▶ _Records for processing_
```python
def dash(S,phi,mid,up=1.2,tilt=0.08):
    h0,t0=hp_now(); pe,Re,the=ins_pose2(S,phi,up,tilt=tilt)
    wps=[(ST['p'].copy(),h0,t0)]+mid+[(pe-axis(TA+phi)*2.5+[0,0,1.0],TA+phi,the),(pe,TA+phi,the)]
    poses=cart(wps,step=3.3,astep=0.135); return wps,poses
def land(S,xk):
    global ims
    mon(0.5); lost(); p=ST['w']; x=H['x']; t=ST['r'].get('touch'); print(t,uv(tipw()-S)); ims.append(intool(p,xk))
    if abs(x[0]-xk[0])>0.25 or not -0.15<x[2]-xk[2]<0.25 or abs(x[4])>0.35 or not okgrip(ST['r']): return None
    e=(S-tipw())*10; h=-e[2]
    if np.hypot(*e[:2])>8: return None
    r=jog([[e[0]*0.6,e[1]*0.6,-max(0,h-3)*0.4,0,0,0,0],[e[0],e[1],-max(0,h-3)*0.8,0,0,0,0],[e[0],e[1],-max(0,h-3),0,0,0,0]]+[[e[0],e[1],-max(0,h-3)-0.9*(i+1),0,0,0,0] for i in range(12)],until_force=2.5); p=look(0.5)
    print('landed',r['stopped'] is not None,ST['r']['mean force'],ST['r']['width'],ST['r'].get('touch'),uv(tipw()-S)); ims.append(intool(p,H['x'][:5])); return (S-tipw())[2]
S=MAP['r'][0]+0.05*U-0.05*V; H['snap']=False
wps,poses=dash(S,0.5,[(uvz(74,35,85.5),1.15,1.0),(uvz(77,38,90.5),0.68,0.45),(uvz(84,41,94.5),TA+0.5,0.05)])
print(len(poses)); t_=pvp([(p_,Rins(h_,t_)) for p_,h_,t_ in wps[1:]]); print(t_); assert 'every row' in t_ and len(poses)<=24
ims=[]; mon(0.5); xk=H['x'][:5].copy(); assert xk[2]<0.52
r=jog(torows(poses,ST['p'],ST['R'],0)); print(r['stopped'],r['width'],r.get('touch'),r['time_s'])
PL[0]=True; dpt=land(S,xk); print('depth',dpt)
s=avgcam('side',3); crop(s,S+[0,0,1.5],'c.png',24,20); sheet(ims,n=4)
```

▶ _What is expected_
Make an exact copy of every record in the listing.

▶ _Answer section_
```python
def dash(S,phi,mid,up=1.2,tilt=0.08):
    h0,t0=hp_now(); pe,Re,the=ins_pose2(S,phi,up,tilt=tilt)
    wps=[(ST['p'].copy(),h0,t0)]+mid+[(pe-axis(TA+phi)*2.5+[0,0,1.0],TA+phi,the),(pe,TA+phi,the)]
    poses=cart(wps,step=3.3,astep=0.135); return wps,poses
def land(S,xk):
    global ims
    mon(0.5); lost(); p=ST['w']; x=H['x']; t=ST['r'].get('touch'); print(t,uv(tipw()-S)); ims.append(intool(p,xk))
    if abs(x[0]-xk[0])>0.25 or not -0.15<x[2]-xk[2]<0.25 or abs(x[4])>0.35 or not okgrip(ST['r']): return None
    e=(S-tipw())*10; h=-e[2]
    if np.hypot(*e[:2])>8: return None
    r=jog([[e[0]*0.6,e[1]*0.6,-max(0,h-3)*0.4,0,0,0,0],[e[0],e[1],-max(0,h-3)*0.8,0,0,0,0],[e[0],e[1],-max(0,h-3),0,0,0,0]]+[[e[0],e[1],-max(0,h-3)-0.9*(i+1),0,0,0,0] for i in range(12)],until_force=2.5); p=look(0.5)
    print('landed',r['stopped'] is not None,ST['r']['mean force'],ST['r']['width'],ST['r'].get('touch'),uv(tipw()-S)); ims.append(intool(p,H['x'][:5])); return (S-tipw())[2]
S=MAP['r'][0]+0.05*U-0.05*V; H['snap']=False
wps,poses=dash(S,0.5,[(uvz(74,35,85.5),1.15,1.0),(uvz(77,38,90.5),0.68,0.45),(uvz(84,41,94.5),TA+0.5,0.05)])
print(len(poses)); t_=pvp([(p_,Rins(h_,t_)) for p_,h_,t_ in wps[1:]]); print(t_); assert 'every row' in t_ and len(poses)<=24
ims=[]; mon(0.5); xk=H['x'][:5].copy(); assert xk[2]<0.52
r=jog(torows(poses,ST['p'],ST['R'],0)); print(r['stopped'],r['width'],r.get('touch'),r['time_s'])
PL[0]=True; dpt=land(S,xk); print('depth',dpt)
s=avgcam('side',3); crop(s,S+[0,0,1.5],'c.png',24,20); sheet(ims,n=4)
```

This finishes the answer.